Remember that post True Story: I just joined a Weight Loss Challenge? Well, the challenge is now complete and I’m happy to share the results and all that I learned along the way. Stay tuned: it’s not what you would expect. Well, actually, if you read the title, that’s exactly what it’s about – but read on anyway.
It’s funny how challenges and personal goals have this way of turning out different than we expect.
I began this challenge with two things in mind:
- I wanted to lose some extra winter weight
- I wanted a reason to prioritize my health
Based on those goals, my plan worked. I not only lost weight, I trimmed several inches, toned up my mid-section for the first time since Max was born, and I am definitely far more focused on my health than I have been in a long time. I’m eating vegetables. I’m ready to try on stuff from my “skinny” wardrobe. I’m eating leaner foods. And, overall, I’m happier.
But, as I mentioned, personal goals have this way of challenging us in unexpected ways. And if you followed along on Tuesdays, you know that I’ve discussed this several times during the last six weeks in my posts about developing my wellness routine, dissecting the rest day, and implied it through a few missed Tuesday posts. The truth is, I am really good at following a fitness schedule, committing to my health, and making the time to do the work I need to get in shape. But when that training demands more of my body than my body can give, and when I’m so tired I can’t keep up with my daily blogging here, or even make it through a day without needing rest, that’s when I have to take a step back and start asking myself some serious questions.

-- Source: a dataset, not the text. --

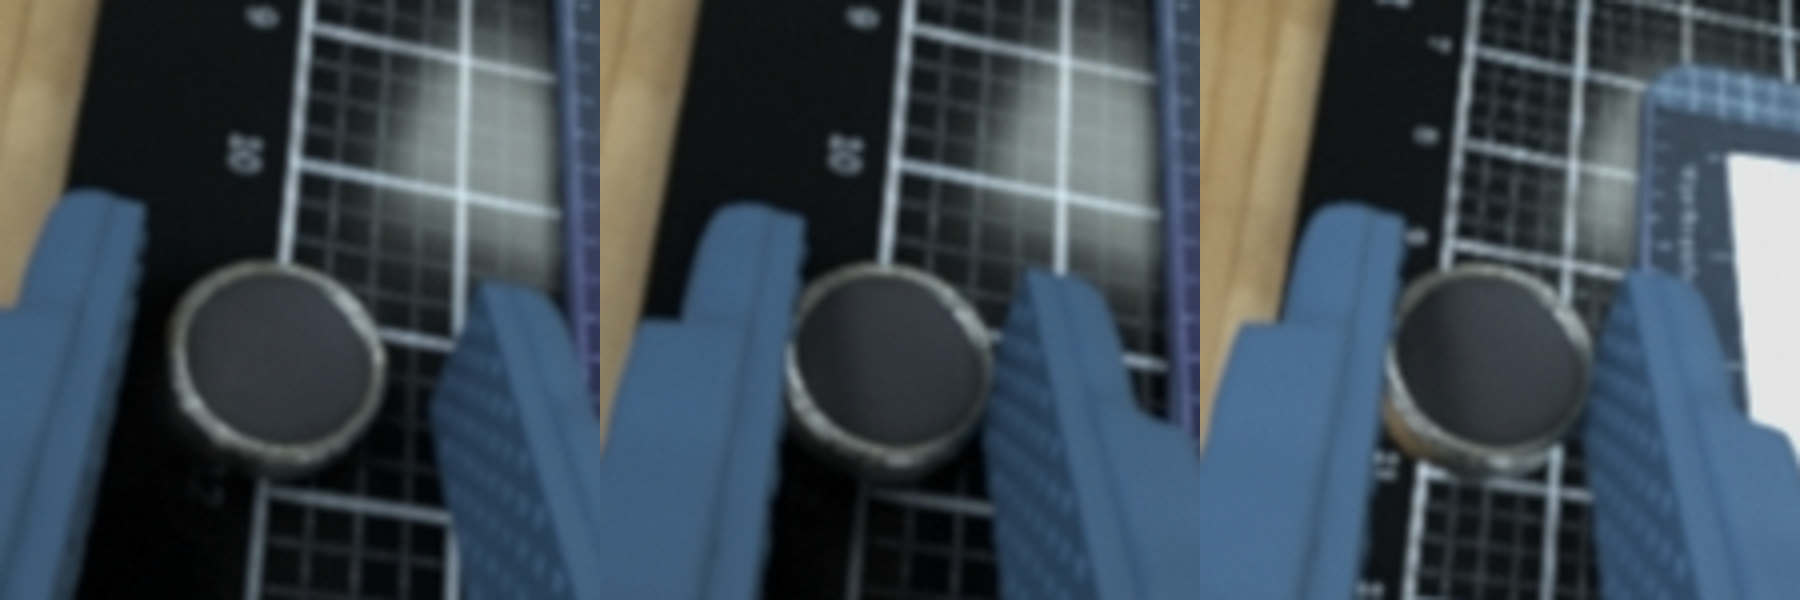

I was NOT expecting this challenge to be about self-care.
To be fair, self-care isn’t a popular topic in the competitive business of fitness and “getting in shape.” It’s not sexy to talk about what to do when your fitness routine is too much. You’re not going to sell a lot of books from testimonials of people who sustainably lost their weight over long periods of time, or who only lost a portion of the weight goal, or who realized that the weight loss challenge was too much of a strain on their body and mind.
Those ideas don’t sell, so we don’t talk about them. And we should.
The first two weeks of the challenge developed as expected: my muscles hurt, my body was tired, but I was definitely getting stronger. About three weeks in, though, I hit a wall of TIRED and, honestly, as I write this (weeks after that) I’m struggling to keep awake. I cut back on the intensity of my workouts. I gave myself more time to rest. I incorporated more rest days.
And, still, I was tired.
As my long run increased above 7 miles, my body responded by shutting down the following day. Almost 24 hours after my first 7-mile run, I found myself in serious discomfort, feeling starved, with fully body pain, exhausted, and yet oddly energized. When I described this feeling to friends with experience running long distances, they suggested increasing lean proteins and adding more complex carbs to my diet. They also suggested, based on my current body size, that I shouldn’t be restricting my dietary intake.
I took their advice leading into the following long run: I ate more lean protein, I incorporated complex carbs back into my diet, and I didn’t restrict my eating on the weekends (when I do my long run). Still, nearly 24 hours later I found myself in a lesser version of the same discomfort: generalized pain, extreme exhaustion, and really grumpy.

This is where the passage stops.